For most owners, that would mean days, or weeks, of driving without the petrol engine needing to fire up, and without having to plug in.

The D19 is no small thing. It measures more than 5.2 metres long and almost two metres wide, with either six- or seven-seat layouts, putting it firmly in large SUV territory.
Leapmotor has not confirmed the D19 for Australia, but the brand says the model is already being studied for overseas markets, including ours.
“In Australia, it could work,” said Francesco Giacalone, Leapmotor International’s global head of brand strategy, product and marketing.
“The Middle East, of course, is a market. South America is interested.
“Definitely it’s a flagship right now.

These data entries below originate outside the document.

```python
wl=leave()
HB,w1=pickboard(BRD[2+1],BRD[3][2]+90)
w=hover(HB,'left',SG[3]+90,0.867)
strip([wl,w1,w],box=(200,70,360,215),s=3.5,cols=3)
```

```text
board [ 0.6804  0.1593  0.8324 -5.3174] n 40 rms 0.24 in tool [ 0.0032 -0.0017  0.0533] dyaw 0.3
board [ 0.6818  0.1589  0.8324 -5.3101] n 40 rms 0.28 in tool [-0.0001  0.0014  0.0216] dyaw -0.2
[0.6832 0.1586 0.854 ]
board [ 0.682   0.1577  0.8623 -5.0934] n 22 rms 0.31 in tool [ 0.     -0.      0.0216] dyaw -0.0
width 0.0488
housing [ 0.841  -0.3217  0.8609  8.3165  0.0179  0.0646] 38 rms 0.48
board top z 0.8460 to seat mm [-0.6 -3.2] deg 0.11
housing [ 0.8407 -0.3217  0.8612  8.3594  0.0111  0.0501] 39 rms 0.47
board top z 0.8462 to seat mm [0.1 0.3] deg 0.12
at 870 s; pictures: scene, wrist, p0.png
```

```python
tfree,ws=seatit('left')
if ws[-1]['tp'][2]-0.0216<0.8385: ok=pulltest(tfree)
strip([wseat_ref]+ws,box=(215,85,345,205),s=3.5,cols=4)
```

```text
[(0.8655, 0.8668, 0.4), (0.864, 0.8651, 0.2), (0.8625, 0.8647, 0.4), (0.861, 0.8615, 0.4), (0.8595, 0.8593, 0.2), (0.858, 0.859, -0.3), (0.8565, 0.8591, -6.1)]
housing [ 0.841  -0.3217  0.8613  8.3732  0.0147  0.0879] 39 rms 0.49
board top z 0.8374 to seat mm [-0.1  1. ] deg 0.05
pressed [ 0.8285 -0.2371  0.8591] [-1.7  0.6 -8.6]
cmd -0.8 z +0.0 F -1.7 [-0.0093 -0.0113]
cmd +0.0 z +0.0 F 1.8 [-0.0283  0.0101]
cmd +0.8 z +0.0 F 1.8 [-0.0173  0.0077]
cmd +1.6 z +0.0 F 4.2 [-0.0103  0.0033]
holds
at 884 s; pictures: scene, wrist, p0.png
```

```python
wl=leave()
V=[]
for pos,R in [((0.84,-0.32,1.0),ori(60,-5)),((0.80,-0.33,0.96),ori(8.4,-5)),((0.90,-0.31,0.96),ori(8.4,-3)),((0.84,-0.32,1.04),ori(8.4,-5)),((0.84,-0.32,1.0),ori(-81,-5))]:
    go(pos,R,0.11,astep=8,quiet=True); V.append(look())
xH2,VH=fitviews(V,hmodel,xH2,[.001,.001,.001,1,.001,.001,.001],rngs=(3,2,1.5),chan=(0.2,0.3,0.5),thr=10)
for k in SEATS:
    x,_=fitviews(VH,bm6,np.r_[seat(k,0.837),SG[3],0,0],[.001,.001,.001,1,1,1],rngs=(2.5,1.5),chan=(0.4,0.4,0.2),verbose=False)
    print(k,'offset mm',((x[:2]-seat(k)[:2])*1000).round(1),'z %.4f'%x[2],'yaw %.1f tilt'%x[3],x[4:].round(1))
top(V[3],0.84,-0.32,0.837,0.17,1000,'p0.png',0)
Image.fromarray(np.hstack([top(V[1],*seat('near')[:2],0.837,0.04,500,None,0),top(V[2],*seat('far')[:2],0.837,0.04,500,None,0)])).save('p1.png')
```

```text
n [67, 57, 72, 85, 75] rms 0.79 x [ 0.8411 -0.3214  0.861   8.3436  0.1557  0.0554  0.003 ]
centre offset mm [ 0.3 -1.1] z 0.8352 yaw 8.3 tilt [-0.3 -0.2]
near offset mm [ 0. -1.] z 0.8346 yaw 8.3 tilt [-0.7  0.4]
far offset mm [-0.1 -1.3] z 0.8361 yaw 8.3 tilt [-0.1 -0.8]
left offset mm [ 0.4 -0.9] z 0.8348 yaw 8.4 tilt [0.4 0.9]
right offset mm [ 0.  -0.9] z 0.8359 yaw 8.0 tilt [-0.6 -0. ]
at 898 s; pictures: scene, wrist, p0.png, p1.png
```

And wherever there is appetite, we will try to be there.”

Logical rivals for the D19 in Australia could include the Toyota LandCruiser, incoming Nissan Patrol, the Denza B8 and a panapoly of luxury SUVs that the Leapmotor would undoubtedly undercut on price.
The timing could be surprisingly quick, too. Giacalone said localisation for overseas markets would take nine to 12 months after the model’s Chinese launch, suggesting an Australian arrival could theoretically happen as early as 2027 if the green light is given soon.
That would give Leapmotor a very different kind of product to sit above the C10 and B10 SUVs, and the B05 warm hatch that will arrive later this year.
The range-extender version uses a 1.5-litre turbo-petrol engine as a generator, feeding power to the battery and electric motors rather than behaving like a conventional hybrid system.

Total system outputs are a claimed 300kW and 520Nm, with Leapmotor quoting a combined driving range of about 1300km on a full battery and tank.
There are full-electric versions, too, including dual- and tri-motor models. The most powerful version produces a claimed 540kW and 745Nm, with a sub-four-second 0-100km/h sprint and up to 720km of CLTC driving range.
Chinese pricing for the range-extender starts from 210,800 yuan, or about $45,000 at current exchange rates, though any Australian price would be higher than a straight calculation.